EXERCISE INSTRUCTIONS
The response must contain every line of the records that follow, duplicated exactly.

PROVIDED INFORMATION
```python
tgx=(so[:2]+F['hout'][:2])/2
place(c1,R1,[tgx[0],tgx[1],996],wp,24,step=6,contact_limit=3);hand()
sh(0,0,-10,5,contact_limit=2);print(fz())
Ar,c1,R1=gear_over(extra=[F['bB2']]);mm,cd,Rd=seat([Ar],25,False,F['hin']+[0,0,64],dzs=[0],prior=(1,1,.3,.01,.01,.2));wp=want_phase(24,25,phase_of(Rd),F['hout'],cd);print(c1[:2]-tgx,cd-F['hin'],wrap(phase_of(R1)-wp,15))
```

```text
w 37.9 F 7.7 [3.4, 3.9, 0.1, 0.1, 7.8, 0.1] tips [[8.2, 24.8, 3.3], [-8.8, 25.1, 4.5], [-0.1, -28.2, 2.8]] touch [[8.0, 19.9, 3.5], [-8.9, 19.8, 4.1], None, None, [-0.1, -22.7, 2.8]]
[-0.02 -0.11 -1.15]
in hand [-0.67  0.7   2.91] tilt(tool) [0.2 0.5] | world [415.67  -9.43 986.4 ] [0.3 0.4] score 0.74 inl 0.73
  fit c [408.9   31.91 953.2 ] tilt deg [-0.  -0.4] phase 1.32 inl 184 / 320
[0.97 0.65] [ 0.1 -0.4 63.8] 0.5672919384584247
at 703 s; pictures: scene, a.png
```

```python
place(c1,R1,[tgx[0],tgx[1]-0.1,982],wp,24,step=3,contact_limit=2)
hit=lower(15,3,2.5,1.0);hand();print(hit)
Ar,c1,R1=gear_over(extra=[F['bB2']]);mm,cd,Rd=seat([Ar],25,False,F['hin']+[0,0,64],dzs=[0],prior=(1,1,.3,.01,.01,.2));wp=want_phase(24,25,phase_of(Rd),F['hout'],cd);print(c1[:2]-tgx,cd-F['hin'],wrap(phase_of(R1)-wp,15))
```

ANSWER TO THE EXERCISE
```python
tgx=(so[:2]+F['hout'][:2])/2
place(c1,R1,[tgx[0],tgx[1],996],wp,24,step=6,contact_limit=3);hand()
sh(0,0,-10,5,contact_limit=2);print(fz())
Ar,c1,R1=gear_over(extra=[F['bB2']]);mm,cd,Rd=seat([Ar],25,False,F['hin']+[0,0,64],dzs=[0],prior=(1,1,.3,.01,.01,.2));wp=want_phase(24,25,phase_of(Rd),F['hout'],cd);print(c1[:2]-tgx,cd-F['hin'],wrap(phase_of(R1)-wp,15))
```

```text
w 37.9 F 7.7 [3.4, 3.9, 0.1, 0.1, 7.8, 0.1] tips [[8.2, 24.8, 3.3], [-8.8, 25.1, 4.5], [-0.1, -28.2, 2.8]] touch [[8.0, 19.9, 3.5], [-8.9, 19.8, 4.1], None, None, [-0.1, -22.7, 2.8]]
[-0.02 -0.11 -1.15]
in hand [-0.67  0.7   2.91] tilt(tool) [0.2 0.5] | world [415.67  -9.43 986.4 ] [0.3 0.4] score 0.74 inl 0.73
  fit c [408.9   31.91 953.2 ] tilt deg [-0.  -0.4] phase 1.32 inl 184 / 320
[0.97 0.65] [ 0.1 -0.4 63.8] 0.5672919384584247
at 703 s; pictures: scene, a.png
```

```python
place(c1,R1,[tgx[0],tgx[1]-0.1,982],wp,24,step=3,contact_limit=2)
hit=lower(15,3,2.5,1.0);hand();print(hit)
Ar,c1,R1=gear_over(extra=[F['bB2']]);mm,cd,Rd=seat([Ar],25,False,F['hin']+[0,0,64],dzs=[0],prior=(1,1,.3,.01,.01,.2));wp=want_phase(24,25,phase_of(Rd),F['hout'],cd);print(c1[:2]-tgx,cd-F['hin'],wrap(phase_of(R1)-wp,15))
```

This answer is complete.